If we wrote a post called “What Is Content Marketing?” and earned a top ranking, we’d get a lot of traffic and no leads. That’s not to say there isn’t value in the traffic and links, but it will skew the visitors-to-lead ratio.
This isn’t the worst problem to have, but it can be frustrating to spend money on content without seeing a boost in revenue. Here are a few suggestions for solving it.
- Write about your product. Create middle- and bottom-of-the-funnel posts that tie education directly to your product. You can present a problem and show how it’s solved with your own tool. Also consider that some blogs—Evernote, Trello and IFTTT to name a few—write almost exclusively about their own product. Don’t be shy.
- Capture email addresses. It’s likely that users aren’t ready to buy now. Provide ample opportunities for them to get more information in the form of newsletters, courses, ebooks and whitepapers.
- Refine your keyword research. Ranking for short-tail, top-of-funnel keywords feels great, but this type of traffic rarely generates a steady stream of good customers. (This is true in the B2B space, but not necessarily for consumer products.) When you research keywords, look for logical jumps from searcher intent to software solution. For example, there aren’t a ton of people searching for “user retention best practices” but you can bet the ones that are would be open to a solution.

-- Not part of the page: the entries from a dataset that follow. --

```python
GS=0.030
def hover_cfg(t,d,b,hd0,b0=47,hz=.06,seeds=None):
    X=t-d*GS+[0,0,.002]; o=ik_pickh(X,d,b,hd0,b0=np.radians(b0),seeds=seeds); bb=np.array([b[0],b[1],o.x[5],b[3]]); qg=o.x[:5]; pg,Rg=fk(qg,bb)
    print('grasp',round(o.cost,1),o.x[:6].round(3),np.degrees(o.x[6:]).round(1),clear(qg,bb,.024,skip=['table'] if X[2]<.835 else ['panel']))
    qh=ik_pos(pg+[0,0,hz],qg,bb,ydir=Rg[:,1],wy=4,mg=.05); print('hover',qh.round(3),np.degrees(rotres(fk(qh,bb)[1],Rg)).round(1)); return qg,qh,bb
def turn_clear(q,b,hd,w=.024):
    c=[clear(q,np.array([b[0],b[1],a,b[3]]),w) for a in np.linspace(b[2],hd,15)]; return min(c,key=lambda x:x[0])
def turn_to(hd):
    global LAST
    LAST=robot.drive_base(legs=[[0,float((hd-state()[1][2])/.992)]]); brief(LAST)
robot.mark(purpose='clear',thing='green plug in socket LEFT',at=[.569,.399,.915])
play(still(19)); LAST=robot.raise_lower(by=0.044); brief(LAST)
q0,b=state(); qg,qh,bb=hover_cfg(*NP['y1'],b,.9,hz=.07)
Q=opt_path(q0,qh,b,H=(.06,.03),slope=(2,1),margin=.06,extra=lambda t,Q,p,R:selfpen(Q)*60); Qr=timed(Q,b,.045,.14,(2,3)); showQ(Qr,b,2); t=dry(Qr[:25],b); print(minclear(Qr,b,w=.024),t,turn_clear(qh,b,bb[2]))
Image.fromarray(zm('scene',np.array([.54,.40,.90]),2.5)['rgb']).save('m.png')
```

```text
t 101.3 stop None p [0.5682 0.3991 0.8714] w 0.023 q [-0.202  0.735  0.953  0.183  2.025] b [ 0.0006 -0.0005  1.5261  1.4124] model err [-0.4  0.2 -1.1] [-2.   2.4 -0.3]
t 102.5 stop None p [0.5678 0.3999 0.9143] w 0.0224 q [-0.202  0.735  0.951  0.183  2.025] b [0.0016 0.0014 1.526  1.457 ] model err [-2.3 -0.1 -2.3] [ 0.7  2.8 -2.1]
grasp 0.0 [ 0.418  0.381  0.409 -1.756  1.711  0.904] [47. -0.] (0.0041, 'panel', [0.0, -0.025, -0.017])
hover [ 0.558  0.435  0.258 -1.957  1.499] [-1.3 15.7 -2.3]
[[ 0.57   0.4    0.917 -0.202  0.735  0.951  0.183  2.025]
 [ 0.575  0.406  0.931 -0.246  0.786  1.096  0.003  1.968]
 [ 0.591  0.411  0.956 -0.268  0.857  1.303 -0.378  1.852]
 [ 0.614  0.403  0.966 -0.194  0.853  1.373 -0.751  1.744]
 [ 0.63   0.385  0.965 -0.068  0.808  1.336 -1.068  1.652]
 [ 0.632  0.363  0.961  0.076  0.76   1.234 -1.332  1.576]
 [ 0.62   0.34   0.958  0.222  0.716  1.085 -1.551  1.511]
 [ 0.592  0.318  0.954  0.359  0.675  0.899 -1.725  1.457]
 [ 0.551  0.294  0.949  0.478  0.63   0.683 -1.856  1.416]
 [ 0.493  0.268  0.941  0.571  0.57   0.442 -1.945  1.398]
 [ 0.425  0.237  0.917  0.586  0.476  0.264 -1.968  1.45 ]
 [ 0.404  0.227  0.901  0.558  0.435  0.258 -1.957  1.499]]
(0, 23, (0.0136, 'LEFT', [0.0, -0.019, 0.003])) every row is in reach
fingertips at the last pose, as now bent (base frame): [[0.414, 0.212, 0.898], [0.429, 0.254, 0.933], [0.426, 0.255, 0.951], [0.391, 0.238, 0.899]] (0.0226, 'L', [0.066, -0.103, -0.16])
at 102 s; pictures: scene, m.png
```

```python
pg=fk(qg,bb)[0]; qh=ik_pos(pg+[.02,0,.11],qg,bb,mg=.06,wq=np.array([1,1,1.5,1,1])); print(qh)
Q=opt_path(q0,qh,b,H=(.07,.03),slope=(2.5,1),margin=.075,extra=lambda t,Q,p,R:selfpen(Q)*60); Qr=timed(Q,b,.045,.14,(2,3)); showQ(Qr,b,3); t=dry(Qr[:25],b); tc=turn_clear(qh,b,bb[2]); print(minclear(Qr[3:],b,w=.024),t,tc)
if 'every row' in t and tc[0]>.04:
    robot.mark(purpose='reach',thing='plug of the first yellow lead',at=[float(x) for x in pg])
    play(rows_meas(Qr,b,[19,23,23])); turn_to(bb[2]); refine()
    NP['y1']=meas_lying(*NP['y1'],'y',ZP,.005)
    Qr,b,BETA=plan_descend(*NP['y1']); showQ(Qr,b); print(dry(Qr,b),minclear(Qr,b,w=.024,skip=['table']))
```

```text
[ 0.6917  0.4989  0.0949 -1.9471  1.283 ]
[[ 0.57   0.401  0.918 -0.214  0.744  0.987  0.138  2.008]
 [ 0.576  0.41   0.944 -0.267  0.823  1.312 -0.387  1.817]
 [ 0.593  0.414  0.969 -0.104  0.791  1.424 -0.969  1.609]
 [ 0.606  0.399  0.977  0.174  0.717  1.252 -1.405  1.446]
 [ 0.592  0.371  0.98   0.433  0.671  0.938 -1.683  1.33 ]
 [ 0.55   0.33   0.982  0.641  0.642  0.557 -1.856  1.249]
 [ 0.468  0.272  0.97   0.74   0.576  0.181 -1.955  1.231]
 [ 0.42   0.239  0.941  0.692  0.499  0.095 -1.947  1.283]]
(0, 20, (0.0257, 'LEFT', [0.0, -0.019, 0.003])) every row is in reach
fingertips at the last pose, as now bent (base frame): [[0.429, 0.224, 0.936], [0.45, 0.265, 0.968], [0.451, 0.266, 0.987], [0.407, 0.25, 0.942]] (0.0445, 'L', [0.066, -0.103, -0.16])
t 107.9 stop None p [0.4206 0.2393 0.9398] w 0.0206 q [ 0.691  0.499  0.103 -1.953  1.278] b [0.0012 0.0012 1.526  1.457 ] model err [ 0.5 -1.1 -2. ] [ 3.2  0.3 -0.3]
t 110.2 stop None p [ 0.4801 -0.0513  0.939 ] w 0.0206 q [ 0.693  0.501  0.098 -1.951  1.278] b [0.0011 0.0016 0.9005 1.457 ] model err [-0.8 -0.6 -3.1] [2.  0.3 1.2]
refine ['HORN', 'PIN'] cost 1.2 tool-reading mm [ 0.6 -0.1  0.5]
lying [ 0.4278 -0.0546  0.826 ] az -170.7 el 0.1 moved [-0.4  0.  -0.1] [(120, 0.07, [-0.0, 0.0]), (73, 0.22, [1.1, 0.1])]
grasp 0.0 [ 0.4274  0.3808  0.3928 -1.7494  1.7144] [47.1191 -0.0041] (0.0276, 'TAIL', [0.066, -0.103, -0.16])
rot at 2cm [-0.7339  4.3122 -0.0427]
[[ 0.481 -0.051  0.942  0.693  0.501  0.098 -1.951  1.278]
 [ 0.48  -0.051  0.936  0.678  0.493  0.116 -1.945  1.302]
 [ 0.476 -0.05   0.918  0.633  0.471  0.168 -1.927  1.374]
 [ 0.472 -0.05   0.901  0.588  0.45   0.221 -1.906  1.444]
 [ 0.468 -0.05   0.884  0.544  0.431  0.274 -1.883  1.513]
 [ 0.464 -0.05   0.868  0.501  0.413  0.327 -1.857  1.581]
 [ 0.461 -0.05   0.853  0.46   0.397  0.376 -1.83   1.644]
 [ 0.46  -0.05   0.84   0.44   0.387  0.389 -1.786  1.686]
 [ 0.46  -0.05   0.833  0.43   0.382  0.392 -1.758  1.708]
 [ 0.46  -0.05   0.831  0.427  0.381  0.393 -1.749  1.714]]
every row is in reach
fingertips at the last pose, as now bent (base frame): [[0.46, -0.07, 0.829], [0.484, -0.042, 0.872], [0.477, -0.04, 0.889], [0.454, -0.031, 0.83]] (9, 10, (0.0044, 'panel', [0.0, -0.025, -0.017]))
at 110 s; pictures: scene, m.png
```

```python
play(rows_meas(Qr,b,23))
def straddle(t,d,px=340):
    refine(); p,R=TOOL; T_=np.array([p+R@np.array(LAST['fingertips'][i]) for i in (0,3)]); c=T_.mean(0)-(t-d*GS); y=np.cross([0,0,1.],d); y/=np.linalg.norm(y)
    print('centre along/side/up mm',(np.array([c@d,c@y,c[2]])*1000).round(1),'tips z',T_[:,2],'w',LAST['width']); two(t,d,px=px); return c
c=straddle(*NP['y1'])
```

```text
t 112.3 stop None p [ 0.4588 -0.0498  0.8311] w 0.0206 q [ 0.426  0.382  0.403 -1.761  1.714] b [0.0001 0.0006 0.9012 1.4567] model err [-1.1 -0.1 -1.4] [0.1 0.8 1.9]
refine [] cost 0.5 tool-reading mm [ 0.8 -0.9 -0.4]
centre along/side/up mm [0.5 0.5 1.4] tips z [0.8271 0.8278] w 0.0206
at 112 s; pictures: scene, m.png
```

Traffic is a means to an end. Never lose sight of your business objective.
4. Nail the writing/promotion ratio.
As a general rule, spend at least as much time promoting as you do writing. If nothing else, a 1:1 ratio ensures that you write content with promotion in mind. This simple mindset shift means you’ll stop creating content that doesn’t have the potential to bring in visitors.
Lymari Morales, the editorial director for Atlantic Media Strategies, employs growth editors to make sure that more time is spent distributing and resurfacing content. More than 50% of The Atlantic’s monthly traffic comes from content not produced that month—that’s more than 15 million visitors each month.
Here’s how their content workflow worked before bringing on growth editors and after:
Plan to spend more time promoting in the early days. Without traction in search, it’s time-consuming to get traffic on your first few articles. As you gain traction, it’s easier to get articles ranked and you won’t need to spend as much time shopping around each and every article.
5. Goodwill goes a long way.
Speaking of promoting content, how should you go about it?
Make lots of new friends.
When it comes down to it, content promotion is mostly asking favors. In order to ask favors, you need to build up goodwill. Whenever you can, help other people out. Here are a few ways to do it:
- Share other people’s articles before they ask
- Offer helpful feedback about their writing, SEO, design, etc.
- Ask people for quotes and link back to their sites
- Refer customers their way
- Sing their praises on social media (without pandering)
This, along with a steady habit of publishing, is the best way to build a strong network.
Measure Twice, Cut Once
It’s hard and very time-consuming to build a blog that drives business growth. Before you create a lot of content, consider your goals and how content can help you get there.